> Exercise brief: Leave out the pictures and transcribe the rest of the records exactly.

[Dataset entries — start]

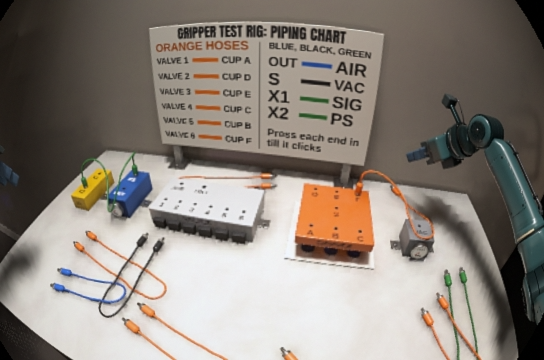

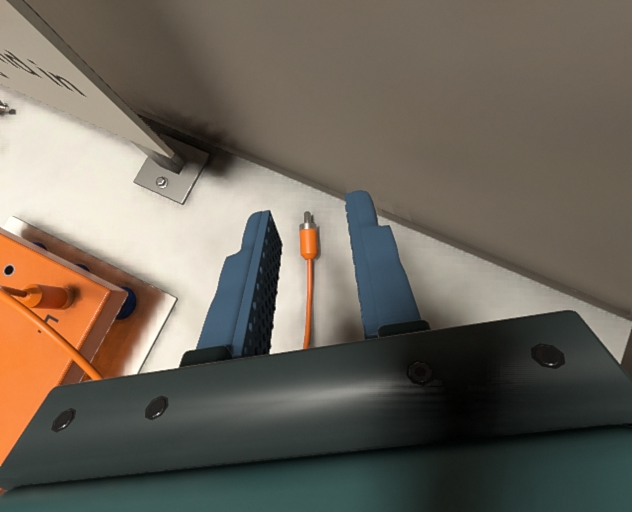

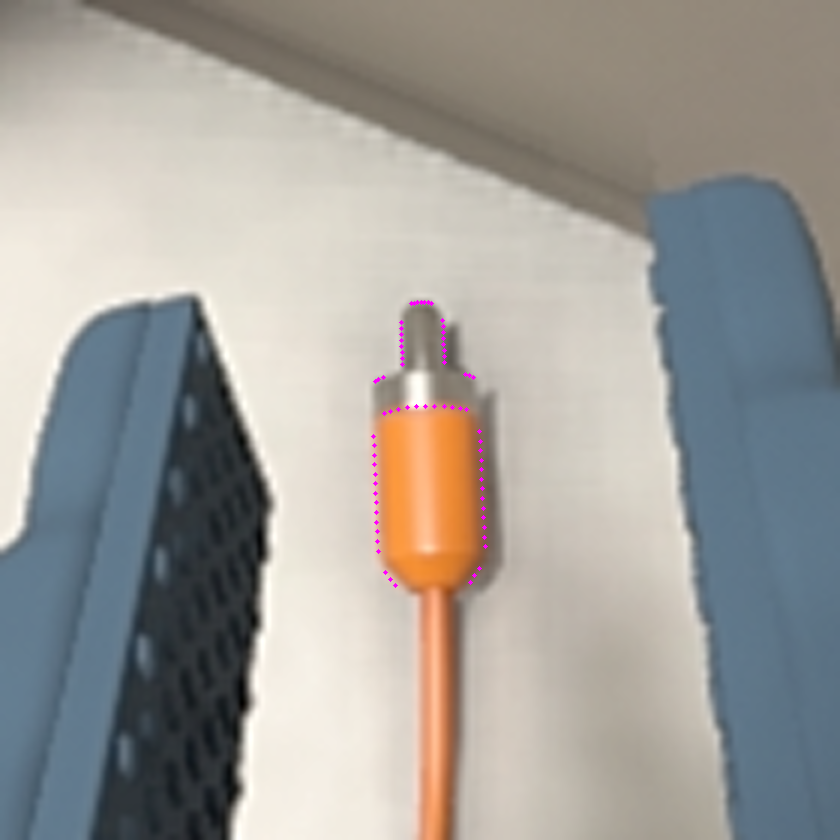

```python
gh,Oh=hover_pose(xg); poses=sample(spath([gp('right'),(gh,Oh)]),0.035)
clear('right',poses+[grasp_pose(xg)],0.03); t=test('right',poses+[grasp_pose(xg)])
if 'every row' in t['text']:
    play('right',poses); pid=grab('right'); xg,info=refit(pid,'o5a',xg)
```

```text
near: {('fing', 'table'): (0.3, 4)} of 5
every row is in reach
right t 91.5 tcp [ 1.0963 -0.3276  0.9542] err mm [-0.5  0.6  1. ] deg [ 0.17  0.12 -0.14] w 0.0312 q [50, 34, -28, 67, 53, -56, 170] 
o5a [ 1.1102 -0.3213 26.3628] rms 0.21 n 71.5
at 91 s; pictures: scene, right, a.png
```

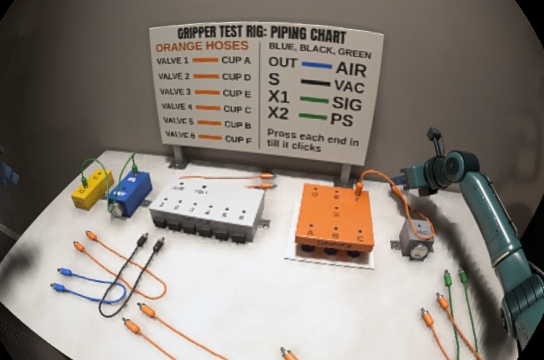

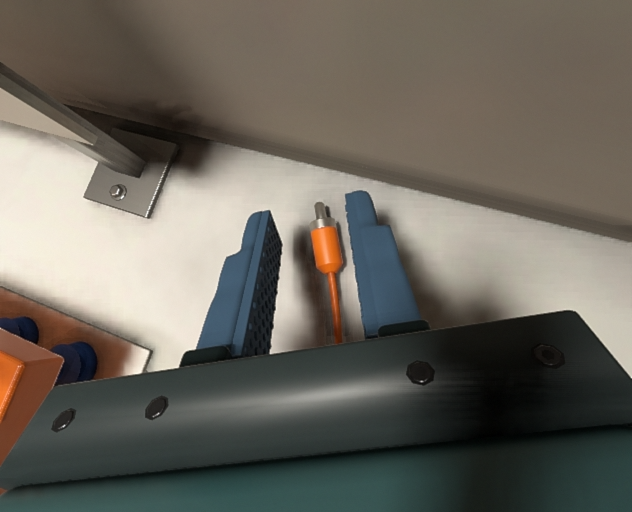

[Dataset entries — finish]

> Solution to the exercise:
```python
gh,Oh=hover_pose(xg); poses=sample(spath([gp('right'),(gh,Oh)]),0.035)
clear('right',poses+[grasp_pose(xg)],0.03); t=test('right',poses+[grasp_pose(xg)])
if 'every row' in t['text']:
    play('right',poses); pid=grab('right'); xg,info=refit(pid,'o5a',xg)
```

```text
near: {('fing', 'table'): (0.3, 4)} of 5
every row is in reach
right t 91.5 tcp [ 1.0963 -0.3276  0.9542] err mm [-0.5  0.6  1. ] deg [ 0.17  0.12 -0.14] w 0.0312 q [50, 34, -28, 67, 53, -56, 170] 
o5a [ 1.1102 -0.3213 26.3628] rms 0.21 n 71.5
at 91 s; pictures: scene, right, a.png
```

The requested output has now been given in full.